Tirer les rois renvoie à une tradition pré-chrétienne. Dans la Rome antique, infusée de paganisme, la fête des Saturnales voyait l’ordre social inversé. Domestiques, esclaves ou condamnés à mort pouvaient, s’ils étaient désignés par le hasard, devenir maîtres et rois d’un jour. Chamboulement éphémère qui devint, à l’époque médiévale, la fête des fous. Dès l’Antiquité païenne, le tirage au sort était réalisé à l’aide d’une fève cachée dans un gâteau de forme ronde, figurant le soleil.
Didier Philippe, dans son Petit Lexique des fêtes religieuses et laïques confirme qu’il était d’usage "que le plus jeune se place sous la table et nomme le bénéficiaire de la part qui était désignée par la personne chargée du service". Ainsi, c’était à l’enfant de la tablée, incarnant l’innocence, qu’il revenait de distribuer les rôles de cette fête si particulière.

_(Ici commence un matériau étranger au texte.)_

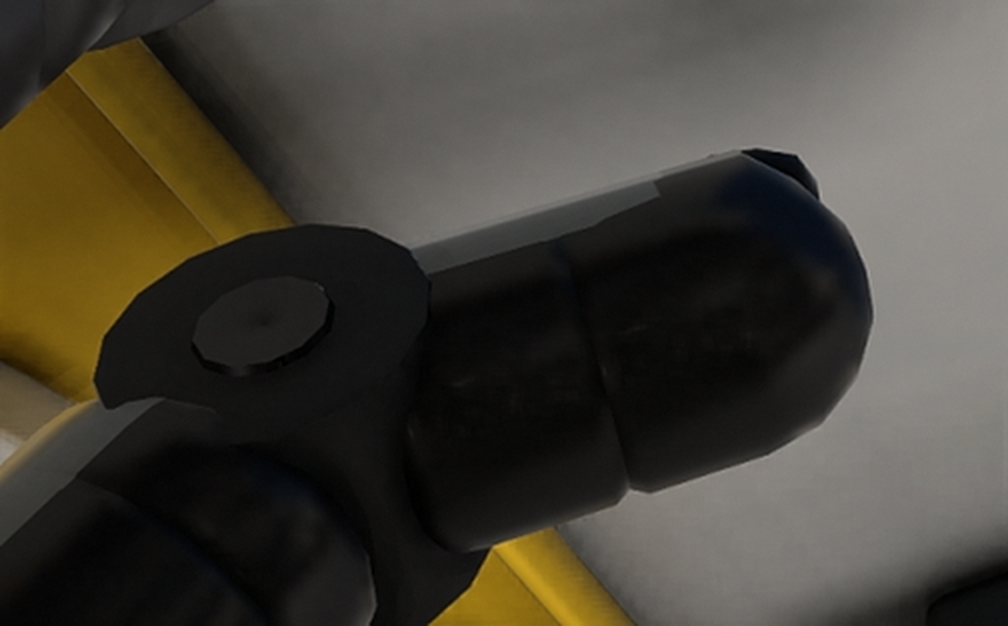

Une tradition devenue chrétienne ?
Le tirage des rois, qui se perpétua dans la tradition chrétienne le jour de l’Épiphanie, ne fut pas sans susciter la désapprobation d’une partie du clergé. Il fut notamment dénoncé par de nombreux penseurs protestants comme signe de superstition. Sans cesser de se diffuser dans la population… Un bel usage voulait que la galette soit partagée en autant de parts que de convives, auxquelles on ajoutait une dernière part pour le premier pauvre qui pousserait la porte de la maisonnée.

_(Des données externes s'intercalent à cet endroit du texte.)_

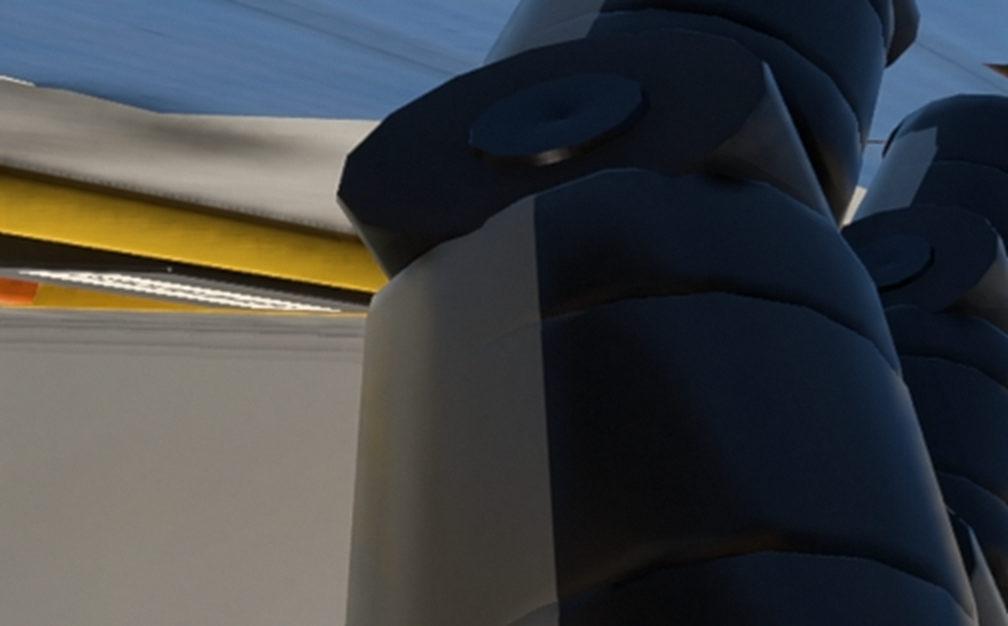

Cette "part du pauvre" ou "part du bon Dieu" rappelait l’esprit de charité de cette fête. L’utilisation de la fève pour désigner le roi remonte également aux Saturnales et a pu être combattu ici et là par l’Église en tant que persistance païenne. Une figurine représentant l’Enfant-Jésus a permis, dans de nombreuses régions, de marquer l’enracinement chrétien de cette coutume.
Et aujourd’hui ?
La galette des Rois est encore consommée par plus de 80% des Français aujourd’hui. Si elle n’est plus reçue par tous dans son sens chrétien, elle demeure un précieux moment de convivialité familiale. Déclinée dans de nombreuses boulangeries, la galette trouve également sa place sur les tables des grands restaurants.

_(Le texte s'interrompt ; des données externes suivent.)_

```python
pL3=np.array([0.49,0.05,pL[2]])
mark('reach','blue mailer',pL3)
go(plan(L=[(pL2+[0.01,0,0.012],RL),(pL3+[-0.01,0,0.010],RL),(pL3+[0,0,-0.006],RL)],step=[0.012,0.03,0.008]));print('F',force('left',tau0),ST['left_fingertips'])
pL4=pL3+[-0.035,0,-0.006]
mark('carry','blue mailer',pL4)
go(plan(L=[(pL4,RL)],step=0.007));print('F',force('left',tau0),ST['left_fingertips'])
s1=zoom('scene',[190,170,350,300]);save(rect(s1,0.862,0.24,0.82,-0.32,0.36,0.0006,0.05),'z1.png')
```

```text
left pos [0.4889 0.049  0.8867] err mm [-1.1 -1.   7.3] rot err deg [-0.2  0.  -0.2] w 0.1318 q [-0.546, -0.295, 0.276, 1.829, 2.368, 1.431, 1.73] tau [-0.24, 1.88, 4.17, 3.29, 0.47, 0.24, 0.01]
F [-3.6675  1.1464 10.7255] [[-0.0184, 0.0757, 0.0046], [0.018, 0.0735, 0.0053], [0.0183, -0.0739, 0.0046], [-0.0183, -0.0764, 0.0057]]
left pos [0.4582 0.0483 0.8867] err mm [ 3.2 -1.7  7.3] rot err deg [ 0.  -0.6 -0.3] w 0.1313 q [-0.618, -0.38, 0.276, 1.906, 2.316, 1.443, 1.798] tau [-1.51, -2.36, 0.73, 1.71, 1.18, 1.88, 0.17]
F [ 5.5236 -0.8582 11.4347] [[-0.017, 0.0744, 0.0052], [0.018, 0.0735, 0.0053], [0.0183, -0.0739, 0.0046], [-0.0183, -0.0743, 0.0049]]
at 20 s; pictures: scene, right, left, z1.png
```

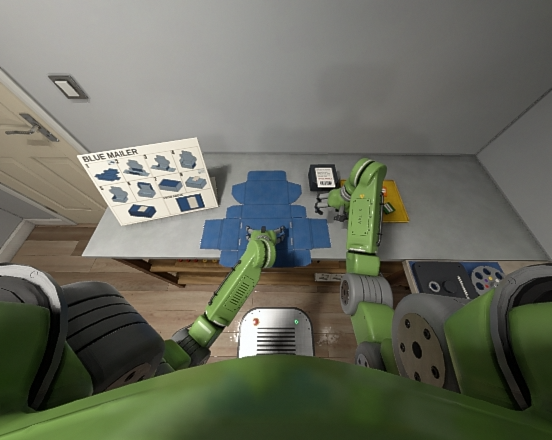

À l’Élysée, une galette géante est en général confectionnée pour le président de la République et ses invités. Spécificité : on n’y place pas de fève car "on ne saurait désigner un roi au sein de la présidence de la République". De cette fête sécularisée, il appartient à chaque chrétien de redonner la plénitude de son sens et d’en faire un acte d’amour et de vénération envers l’Enfant-Jésus. Ce Dieu qui s’est fait tout petit homme pour nous racheter. Une belle occasion d’évangélisation, à portée de main.